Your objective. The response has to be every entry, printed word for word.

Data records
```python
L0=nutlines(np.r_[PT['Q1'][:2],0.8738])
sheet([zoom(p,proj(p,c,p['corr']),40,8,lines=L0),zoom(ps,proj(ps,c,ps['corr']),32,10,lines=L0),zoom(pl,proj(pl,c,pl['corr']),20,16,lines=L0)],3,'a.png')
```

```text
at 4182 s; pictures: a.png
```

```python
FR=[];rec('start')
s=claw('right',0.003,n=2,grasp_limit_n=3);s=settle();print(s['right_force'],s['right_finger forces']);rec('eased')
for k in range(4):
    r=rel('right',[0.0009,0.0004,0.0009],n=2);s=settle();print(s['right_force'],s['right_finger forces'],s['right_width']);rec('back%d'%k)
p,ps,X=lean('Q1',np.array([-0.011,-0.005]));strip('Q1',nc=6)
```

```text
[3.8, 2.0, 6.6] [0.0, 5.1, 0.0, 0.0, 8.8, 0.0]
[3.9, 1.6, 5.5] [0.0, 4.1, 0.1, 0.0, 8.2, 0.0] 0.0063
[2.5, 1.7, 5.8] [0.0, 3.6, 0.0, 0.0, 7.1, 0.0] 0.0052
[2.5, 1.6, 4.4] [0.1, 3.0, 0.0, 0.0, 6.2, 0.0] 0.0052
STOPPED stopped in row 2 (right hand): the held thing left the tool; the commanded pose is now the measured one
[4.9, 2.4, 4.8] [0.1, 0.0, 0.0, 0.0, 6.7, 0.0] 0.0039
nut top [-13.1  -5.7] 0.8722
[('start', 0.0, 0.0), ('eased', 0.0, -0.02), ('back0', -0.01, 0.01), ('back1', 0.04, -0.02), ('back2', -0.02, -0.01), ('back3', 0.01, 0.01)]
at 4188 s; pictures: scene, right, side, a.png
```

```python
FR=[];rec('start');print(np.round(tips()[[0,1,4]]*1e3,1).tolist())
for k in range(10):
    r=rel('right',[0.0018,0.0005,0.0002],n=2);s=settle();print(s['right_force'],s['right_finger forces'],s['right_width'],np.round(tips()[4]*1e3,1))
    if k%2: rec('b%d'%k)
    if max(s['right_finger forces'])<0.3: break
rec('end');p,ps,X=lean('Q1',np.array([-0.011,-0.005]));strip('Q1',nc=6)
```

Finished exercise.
```python
L0=nutlines(np.r_[PT['Q1'][:2],0.8738])
sheet([zoom(p,proj(p,c,p['corr']),40,8,lines=L0),zoom(ps,proj(ps,c,ps['corr']),32,10,lines=L0),zoom(pl,proj(pl,c,pl['corr']),20,16,lines=L0)],3,'a.png')
```

```text
at 4182 s; pictures: a.png
```

```python
FR=[];rec('start')
s=claw('right',0.003,n=2,grasp_limit_n=3);s=settle();print(s['right_force'],s['right_finger forces']);rec('eased')
for k in range(4):
    r=rel('right',[0.0009,0.0004,0.0009],n=2);s=settle();print(s['right_force'],s['right_finger forces'],s['right_width']);rec('back%d'%k)
p,ps,X=lean('Q1',np.array([-0.011,-0.005]));strip('Q1',nc=6)
```

```text
[3.8, 2.0, 6.6] [0.0, 5.1, 0.0, 0.0, 8.8, 0.0]
[3.9, 1.6, 5.5] [0.0, 4.1, 0.1, 0.0, 8.2, 0.0] 0.0063
[2.5, 1.7, 5.8] [0.0, 3.6, 0.0, 0.0, 7.1, 0.0] 0.0052
[2.5, 1.6, 4.4] [0.1, 3.0, 0.0, 0.0, 6.2, 0.0] 0.0052
STOPPED stopped in row 2 (right hand): the held thing left the tool; the commanded pose is now the measured one
[4.9, 2.4, 4.8] [0.1, 0.0, 0.0, 0.0, 6.7, 0.0] 0.0039
nut top [-13.1  -5.7] 0.8722
[('start', 0.0, 0.0), ('eased', 0.0, -0.02), ('back0', -0.01, 0.01), ('back1', 0.04, -0.02), ('back2', -0.02, -0.01), ('back3', 0.01, 0.01)]
at 4188 s; pictures: scene, right, side, a.png
```

```python
FR=[];rec('start');print(np.round(tips()[[0,1,4]]*1e3,1).tolist())
for k in range(10):
    r=rel('right',[0.0018,0.0005,0.0002],n=2);s=settle();print(s['right_force'],s['right_finger forces'],s['right_width'],np.round(tips()[4]*1e3,1))
    if k%2: rec('b%d'%k)
    if max(s['right_finger forces'])<0.3: break
rec('end');p,ps,X=lean('Q1',np.array([-0.011,-0.005]));strip('Q1',nc=6)
```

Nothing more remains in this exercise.